Has VMware become irrelevant?

By Published On: November 9, 2015

Containers, Cloud, Automation, and Networking – I’m going to try and explain VMware’s next generation enterprise approach in a single blog post.

VMware’s legacy strategy was straightforward. VMware wanted as many enterprise companies to virtualize as many x86 servers as possible using vSphere. Up to roughly 2010, the strategy has paid off. VMware became the most dominant player in data center virtualization. Now as AWS is making a play for enterprise customers, VMware has a short window to leverage their huge market share to a next-generation data center strategy that appeals to customers.

The Cloud

VMware has a window as their core customers try to figure out how cloud computing will integrate into their infrastructures. There are business drivers and a small subset of the enterprise developer community that are drive adoption of cloud strategies. VMware calls this effort Cloud-Native. In short developers want the ability to react to business demand by pushing code directly to the infrastructure. Think of the model Netflix uses to deploy and manage applications. Devops is the common term for this operations model. The Netflix devops model is powered by AWS.
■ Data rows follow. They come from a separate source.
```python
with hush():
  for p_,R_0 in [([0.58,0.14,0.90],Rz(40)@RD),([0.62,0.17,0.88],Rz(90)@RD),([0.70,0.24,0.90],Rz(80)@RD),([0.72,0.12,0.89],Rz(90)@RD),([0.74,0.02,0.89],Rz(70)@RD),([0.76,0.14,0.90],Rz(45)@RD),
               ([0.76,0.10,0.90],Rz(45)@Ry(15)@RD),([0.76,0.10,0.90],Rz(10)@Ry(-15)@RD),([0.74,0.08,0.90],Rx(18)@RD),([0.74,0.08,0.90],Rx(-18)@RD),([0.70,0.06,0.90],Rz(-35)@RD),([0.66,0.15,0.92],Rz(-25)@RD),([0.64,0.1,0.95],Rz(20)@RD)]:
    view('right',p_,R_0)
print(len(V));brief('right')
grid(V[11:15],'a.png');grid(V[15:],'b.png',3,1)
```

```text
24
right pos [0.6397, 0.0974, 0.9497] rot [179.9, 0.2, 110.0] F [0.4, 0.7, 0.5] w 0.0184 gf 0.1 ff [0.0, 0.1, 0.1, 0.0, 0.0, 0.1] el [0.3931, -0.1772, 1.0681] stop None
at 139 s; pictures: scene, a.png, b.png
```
VMware’s core customers don’t have the same business drivers as Web-scale companies such as Netflix. VMware core customers still need to maintain thousands of legacy end user and server applications alongside Cloud-Native applications. The situation points to a serious challenge to customers and a challenge and opportunity for VMware.

vSphere marches on

VMware has continued to march along with their vSphere platform. vSphere is still a cash cow for VMware and a solid platform to manage legacy applications. VMware has steadily built its Cloud-Native strategy around its various core data center technologies referred to as Software-Defined Data Center (SDDC).

The SDDC is made up of the various components of the data center. VMware’s hand is in everything from storage (VSAN) to networking (NSX) to automation (vRA). All of these components are tightly integrated with vSphere. These products all look to add value to the vSphere environment. All of the innovative portions of these products are tied to vSphere.

VMware Cloud-Native

It’s my view that VMware want’s to make their SDDC as ambiguous as bare metal hardware. If a customer wants to implement containers, OpenStack or any other cloud-like technology why look past vSphere? Why figure out how to manage the infrastructure for legacy apps, alongside Cloud-Native infrastructure? VMware’s argument is to continue to manage your traditional infrastructure with vSphere while extending it with solutions like vSphere Integrated Containers or vSphere Integrated OpenStack.

Too little too late?

Is VMware too late with its Cloud-Native strategy? Have customers decided to move on without vSphere? I don’t think the timing is an issue. I believe VMware has to answer the value question for existing customers. Can VMware defeat the image that vSphere has become too expensive vs. alternatives? Are customers starving vSphere environments until a transition to the public cloud is complete?

With all the competition and questions, I’m far from writing VMware off.